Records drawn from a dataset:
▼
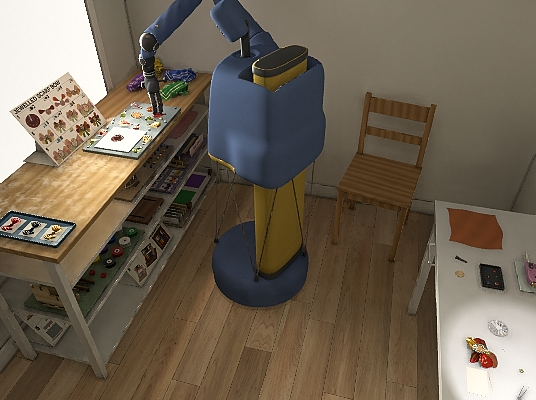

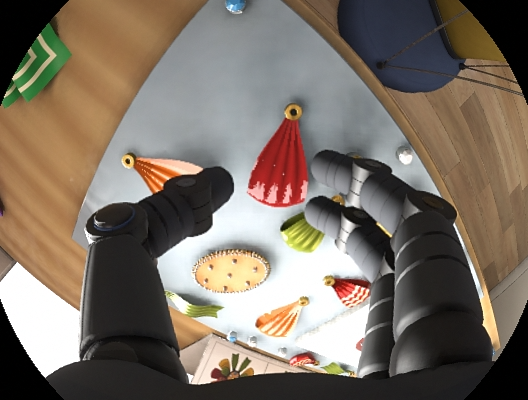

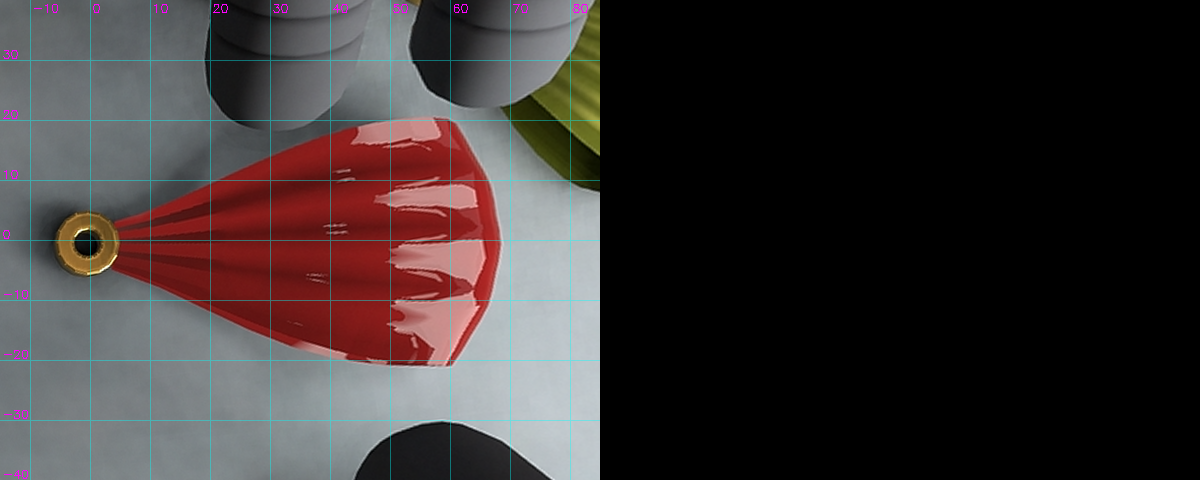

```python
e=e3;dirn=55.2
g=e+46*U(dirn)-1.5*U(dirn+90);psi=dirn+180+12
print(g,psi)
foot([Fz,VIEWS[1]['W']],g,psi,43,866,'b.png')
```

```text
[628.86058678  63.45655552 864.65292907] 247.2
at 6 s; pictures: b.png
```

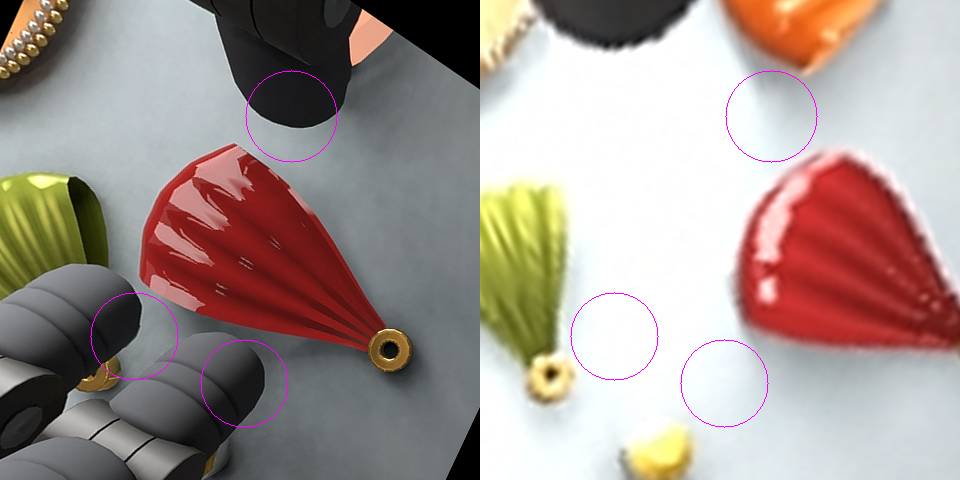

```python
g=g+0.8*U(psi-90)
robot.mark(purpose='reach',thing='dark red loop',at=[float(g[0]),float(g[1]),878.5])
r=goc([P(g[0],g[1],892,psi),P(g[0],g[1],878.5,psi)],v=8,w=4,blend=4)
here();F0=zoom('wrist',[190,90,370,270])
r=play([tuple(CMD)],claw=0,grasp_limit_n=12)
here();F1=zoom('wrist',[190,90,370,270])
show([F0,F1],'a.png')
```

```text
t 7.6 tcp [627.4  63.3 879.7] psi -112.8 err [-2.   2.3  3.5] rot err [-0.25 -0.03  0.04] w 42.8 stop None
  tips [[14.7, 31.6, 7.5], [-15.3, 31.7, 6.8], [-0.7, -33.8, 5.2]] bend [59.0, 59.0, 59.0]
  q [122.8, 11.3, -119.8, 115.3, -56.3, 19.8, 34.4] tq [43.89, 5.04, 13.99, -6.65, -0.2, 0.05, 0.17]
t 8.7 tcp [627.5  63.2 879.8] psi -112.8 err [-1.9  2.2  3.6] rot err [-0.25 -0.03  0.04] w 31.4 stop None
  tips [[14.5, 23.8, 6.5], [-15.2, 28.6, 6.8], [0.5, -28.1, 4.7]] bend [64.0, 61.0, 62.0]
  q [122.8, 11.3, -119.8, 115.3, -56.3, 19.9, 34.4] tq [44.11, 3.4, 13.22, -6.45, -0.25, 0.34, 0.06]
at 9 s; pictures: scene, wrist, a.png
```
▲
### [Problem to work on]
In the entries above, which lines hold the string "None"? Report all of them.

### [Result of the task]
t 7.6 tcp [627.4  63.3 879.7] psi -112.8 err [-2.   2.3  3.5] rot err [-0.25 -0.03  0.04] w 42.8 stop None
t 8.7 tcp [627.5  63.2 879.8] psi -112.8 err [-1.9  2.2  3.6] rot err [-0.25 -0.03  0.04] w 31.4 stop None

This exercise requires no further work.